Hey Curt, I didn't start that thread on SG but did chime in a few times. Started this one because I didn't want to hijack that one with this question.

 

It's good to know that its OK. So much of this stuff I do now just out of habit and I am trying re-evaluate everything right now and really get my glaze room whipped into shape. We are at 35 glazes and I have issued a moratorium on adding any without a corresponding drop in the same number added. I would actually like to get it worked down to a more manageable 20 or so but don't know if that's in the cards. I keep between 2 and 4 gallons of each on-hand and I want to do a better job of keeping them all properly conditioned and make sure I have a consistent look form batch to batch. This hasn't been a real problem but I worry about doing everything visually and by feel so adding SG and drip readings to the mix to better control it.

 

Thanks Curt, for the prompt on the highly soluble ingredients, I am going to go through all of the recipes and evaluate to see if I should make a note on a particular glaze not to pull water off top but use flocculent instead.      

 

 

on the  

 

I happen to be a programmer in my paying gig and ' ' is a space for HTML text output and should display a space instead of the code.

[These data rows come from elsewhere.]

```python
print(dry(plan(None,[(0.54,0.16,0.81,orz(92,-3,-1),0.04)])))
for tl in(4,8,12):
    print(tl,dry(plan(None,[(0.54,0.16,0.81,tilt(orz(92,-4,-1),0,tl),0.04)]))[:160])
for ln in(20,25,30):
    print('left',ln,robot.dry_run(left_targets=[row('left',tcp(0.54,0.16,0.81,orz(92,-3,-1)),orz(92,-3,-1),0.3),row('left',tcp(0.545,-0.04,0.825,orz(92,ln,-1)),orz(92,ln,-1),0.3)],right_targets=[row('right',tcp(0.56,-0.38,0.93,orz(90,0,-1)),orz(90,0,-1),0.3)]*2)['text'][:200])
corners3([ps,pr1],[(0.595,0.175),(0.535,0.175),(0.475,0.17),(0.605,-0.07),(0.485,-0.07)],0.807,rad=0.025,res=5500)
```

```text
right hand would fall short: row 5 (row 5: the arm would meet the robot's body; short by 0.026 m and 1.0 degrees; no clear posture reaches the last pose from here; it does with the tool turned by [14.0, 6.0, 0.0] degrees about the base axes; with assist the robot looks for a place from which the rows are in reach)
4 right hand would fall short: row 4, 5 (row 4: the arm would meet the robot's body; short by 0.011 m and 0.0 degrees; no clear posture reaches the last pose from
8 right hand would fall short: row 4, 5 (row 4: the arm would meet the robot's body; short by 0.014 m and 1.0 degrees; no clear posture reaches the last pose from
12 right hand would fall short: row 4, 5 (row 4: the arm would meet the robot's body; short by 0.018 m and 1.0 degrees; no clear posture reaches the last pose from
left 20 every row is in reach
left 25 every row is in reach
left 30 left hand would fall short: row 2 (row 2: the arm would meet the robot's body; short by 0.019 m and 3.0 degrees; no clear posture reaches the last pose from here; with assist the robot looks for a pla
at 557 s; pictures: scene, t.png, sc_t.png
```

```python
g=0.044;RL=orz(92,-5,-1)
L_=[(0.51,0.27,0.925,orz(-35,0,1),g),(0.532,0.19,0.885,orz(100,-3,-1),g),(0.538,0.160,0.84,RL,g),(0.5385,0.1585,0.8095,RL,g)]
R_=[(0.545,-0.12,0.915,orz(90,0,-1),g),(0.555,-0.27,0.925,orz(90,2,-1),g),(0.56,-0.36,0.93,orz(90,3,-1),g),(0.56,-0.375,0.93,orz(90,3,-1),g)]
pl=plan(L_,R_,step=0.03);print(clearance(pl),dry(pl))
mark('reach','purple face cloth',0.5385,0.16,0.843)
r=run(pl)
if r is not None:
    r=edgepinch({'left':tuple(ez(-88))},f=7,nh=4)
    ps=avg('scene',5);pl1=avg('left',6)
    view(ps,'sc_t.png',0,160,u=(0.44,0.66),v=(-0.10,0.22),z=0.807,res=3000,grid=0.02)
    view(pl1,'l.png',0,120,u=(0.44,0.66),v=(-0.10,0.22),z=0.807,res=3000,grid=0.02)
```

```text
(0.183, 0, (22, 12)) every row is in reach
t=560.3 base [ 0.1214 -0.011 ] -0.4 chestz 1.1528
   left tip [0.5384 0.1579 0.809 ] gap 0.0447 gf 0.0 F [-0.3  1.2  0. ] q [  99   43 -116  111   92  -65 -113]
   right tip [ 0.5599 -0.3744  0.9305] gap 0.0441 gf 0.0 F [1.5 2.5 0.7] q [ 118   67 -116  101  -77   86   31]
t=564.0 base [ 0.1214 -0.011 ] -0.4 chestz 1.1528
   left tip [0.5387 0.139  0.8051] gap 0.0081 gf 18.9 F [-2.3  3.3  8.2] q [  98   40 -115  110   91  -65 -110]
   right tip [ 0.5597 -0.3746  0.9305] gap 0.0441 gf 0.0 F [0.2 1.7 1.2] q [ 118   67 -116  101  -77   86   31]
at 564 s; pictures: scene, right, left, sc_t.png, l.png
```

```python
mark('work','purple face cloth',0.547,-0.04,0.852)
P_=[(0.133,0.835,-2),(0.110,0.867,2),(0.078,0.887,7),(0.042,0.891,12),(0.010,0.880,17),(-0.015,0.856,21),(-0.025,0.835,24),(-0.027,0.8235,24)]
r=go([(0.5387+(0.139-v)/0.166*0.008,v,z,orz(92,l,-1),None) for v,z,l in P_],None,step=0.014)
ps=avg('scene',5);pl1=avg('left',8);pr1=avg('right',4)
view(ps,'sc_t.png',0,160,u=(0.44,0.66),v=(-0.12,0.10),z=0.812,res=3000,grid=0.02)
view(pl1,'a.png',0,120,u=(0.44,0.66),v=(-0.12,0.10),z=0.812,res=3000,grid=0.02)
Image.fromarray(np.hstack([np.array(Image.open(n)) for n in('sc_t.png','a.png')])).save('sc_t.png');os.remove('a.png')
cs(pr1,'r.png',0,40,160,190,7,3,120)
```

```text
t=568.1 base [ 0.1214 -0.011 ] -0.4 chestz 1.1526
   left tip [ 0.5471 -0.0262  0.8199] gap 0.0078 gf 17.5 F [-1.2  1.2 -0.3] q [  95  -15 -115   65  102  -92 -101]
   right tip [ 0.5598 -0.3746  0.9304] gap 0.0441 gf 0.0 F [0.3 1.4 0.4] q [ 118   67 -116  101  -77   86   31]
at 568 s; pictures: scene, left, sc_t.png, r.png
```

I have no ideal why the editor decided to save the code instead of the space, randomly, in the saved text. I typed my question in directly (no cut and paste) so those random ones in my post were inserted by the forum software in place of spaces, some time later, because I actually did proof it after posting and edited a couple of typos and it all looked fine when I was done and left.   

 

Someone may want to alert the admins so they can look into it.